The authors concluded that older patients and minority patients were more
likely to have their pain untreated.144
The time
has come to set a standard for caring for the vulnerable among us--a
standard that goes beyond making sure they are housed and fed, and not
openly abused. We must stop looking the other way and we, as a society,
must take responsibility for the way in which we deal with those who are
unable to care for themselves.
WHAT
REMAINS TO BE UNCOVERED
- Our
ongoing research will continue to quantify the morbidity, mortality,
and financial loss due to:
- X-ray
exposures: mammography, fluoroscopy, CT scans.
- Overuse
of antibiotics in all conditions.
- Drugs
that are carcinogenic: hormone replacement therapy (*see below),
immunosuppressive drugs, prescription drugs.
- Cancer
chemotherapy: If it doesn’t extend life, is it shortening life?70
- Surgery
and unnecessary surgery: Cesarean section, radical mastectomy,
preventive mastectomy, radical hysterectomy, prostatectomy,
cholecystectomies, cosmetic surgery, arthroscopy, etc.
- Discredited
medical procedures and therapies.
- Unproven
medical therapies.
- Outpatient
surgery.
- Doctors
themselves: when doctors go on strike, it appears the mortality rate
goes down.
*Part of
our ongoing research will be to quantify the mortality and morbidity
caused by hormone replacement therapy (HRT) since the mid-1940s. In
December 2000, a government scientific advisory panel recommended that
synthetic estrogen be added to the nation's list of cancer-causing agents.

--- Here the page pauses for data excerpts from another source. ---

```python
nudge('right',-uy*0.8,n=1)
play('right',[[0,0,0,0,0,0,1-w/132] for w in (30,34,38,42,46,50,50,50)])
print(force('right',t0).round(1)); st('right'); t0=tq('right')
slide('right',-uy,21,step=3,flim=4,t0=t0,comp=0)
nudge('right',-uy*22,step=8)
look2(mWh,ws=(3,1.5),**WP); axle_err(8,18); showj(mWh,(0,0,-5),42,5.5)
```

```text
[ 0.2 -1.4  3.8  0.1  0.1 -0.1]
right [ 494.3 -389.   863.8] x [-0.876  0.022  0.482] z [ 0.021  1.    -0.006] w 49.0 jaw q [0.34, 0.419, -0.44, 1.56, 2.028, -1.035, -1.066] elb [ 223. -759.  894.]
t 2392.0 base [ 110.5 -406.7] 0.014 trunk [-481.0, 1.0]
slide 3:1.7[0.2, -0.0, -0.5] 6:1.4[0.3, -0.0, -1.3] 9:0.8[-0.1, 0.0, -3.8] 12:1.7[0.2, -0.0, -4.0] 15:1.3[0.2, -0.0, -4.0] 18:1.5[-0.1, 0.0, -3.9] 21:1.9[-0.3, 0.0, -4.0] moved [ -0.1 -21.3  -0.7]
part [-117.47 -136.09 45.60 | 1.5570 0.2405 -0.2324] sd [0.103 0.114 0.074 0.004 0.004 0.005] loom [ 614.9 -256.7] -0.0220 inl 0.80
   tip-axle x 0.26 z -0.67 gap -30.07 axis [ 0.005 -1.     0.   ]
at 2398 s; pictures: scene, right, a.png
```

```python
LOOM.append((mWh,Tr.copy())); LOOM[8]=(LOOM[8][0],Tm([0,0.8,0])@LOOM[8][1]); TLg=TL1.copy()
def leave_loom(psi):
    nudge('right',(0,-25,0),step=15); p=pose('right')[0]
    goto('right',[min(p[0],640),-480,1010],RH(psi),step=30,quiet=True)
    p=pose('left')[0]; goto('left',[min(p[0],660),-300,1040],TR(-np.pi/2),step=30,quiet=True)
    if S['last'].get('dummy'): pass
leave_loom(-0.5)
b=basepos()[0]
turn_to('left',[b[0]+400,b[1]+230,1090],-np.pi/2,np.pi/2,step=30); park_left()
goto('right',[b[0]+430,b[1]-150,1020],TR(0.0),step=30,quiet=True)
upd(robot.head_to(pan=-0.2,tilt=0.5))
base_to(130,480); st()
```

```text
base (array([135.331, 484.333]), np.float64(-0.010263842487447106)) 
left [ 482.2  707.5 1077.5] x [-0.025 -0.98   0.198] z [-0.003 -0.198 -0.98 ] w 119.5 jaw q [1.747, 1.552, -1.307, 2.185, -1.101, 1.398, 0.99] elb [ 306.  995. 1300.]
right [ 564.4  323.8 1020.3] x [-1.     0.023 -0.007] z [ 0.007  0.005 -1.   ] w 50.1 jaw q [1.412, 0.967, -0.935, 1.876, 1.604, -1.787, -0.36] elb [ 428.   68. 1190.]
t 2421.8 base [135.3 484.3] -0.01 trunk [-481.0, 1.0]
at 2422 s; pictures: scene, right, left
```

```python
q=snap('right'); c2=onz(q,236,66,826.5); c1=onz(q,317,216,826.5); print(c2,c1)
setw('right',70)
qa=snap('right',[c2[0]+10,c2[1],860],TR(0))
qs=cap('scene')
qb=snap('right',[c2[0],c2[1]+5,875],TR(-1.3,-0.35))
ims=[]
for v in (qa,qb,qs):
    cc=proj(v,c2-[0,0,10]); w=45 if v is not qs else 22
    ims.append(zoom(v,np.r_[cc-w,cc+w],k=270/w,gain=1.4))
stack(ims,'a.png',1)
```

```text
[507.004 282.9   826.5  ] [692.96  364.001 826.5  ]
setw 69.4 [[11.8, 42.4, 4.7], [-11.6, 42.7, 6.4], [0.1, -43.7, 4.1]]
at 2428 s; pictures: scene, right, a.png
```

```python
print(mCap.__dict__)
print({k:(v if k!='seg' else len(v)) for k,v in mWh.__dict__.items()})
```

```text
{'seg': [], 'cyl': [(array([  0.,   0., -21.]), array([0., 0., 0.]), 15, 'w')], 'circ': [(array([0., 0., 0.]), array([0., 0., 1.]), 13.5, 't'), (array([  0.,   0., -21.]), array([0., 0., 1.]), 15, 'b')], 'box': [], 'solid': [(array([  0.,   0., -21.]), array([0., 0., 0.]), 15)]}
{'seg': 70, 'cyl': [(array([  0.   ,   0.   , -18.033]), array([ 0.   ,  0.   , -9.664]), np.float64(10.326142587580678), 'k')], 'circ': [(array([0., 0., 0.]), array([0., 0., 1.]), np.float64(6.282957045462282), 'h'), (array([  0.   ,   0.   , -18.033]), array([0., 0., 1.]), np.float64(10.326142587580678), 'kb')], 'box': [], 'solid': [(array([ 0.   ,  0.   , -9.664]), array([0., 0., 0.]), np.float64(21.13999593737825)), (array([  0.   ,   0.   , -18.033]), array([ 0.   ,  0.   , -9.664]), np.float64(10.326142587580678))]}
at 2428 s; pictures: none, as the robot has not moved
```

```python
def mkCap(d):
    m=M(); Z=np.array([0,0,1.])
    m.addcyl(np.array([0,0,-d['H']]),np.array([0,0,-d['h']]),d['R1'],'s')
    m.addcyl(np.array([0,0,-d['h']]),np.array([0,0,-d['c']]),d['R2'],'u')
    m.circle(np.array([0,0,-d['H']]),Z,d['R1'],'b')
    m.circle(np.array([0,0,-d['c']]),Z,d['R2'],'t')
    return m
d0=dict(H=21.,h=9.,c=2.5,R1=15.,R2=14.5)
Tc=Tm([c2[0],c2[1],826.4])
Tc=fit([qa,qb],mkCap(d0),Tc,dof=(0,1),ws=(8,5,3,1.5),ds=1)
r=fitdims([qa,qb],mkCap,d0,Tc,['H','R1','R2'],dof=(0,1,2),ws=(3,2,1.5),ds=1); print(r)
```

HRT, either synthetic estrogen alone or combined with synthetic
progesterone, is used by an estimated 13.5 million to 16 million women in
the United States.145
The aborted
Women’s Health Initiative Study (WHI) of 2002 showed that women taking
synthetic estrogen combined with synthetic progesterone have a higher
incidence of ovarian cancer, breast cancer, stroke, and heart disease and
little evidence of osteoporosis reduction or prevention of dementia. WHI
researchers, who usually never give recommendations, other than demanding
more studies, are advising doctors to be very cautious about prescribing
HRT to their patients.100,146-150
Results of
the “Million Women Study” on HRT and breast cancer in the U.K were
published in the Lancet, August 2003. Lead author, Professor Valerie Beral,
director of the Cancer Research UK Epidemiology Unit, is very open about
the damage HRT has caused. She said, "We estimate that over the past
decade, use of HRT by UK women aged 50 to 64 has resulted in an extra
20,000 breast cancers, oestrogen-progestagen (combination) therapy
accounting for 15,000 of these.”151 However, we were not able to find
the statistics on breast cancer, stroke, uterine cancer, or heart disease
due to HRT used by American women. The population of America is roughly
six times that of the U.K. Therefore, it is possible that 120,000 cases of
breast cancer have been caused by HRT in the past decade.
CONCLUSION
When the
number one killer in a society is the health care system, then that system
has no excuse except to address its own urgent shortcomings. It’s a
failed system in need of immediate attention. What we have outlined in
this paper are insupportable aspects of our contemporary medical system
that need to be changed--beginning at its very foundations.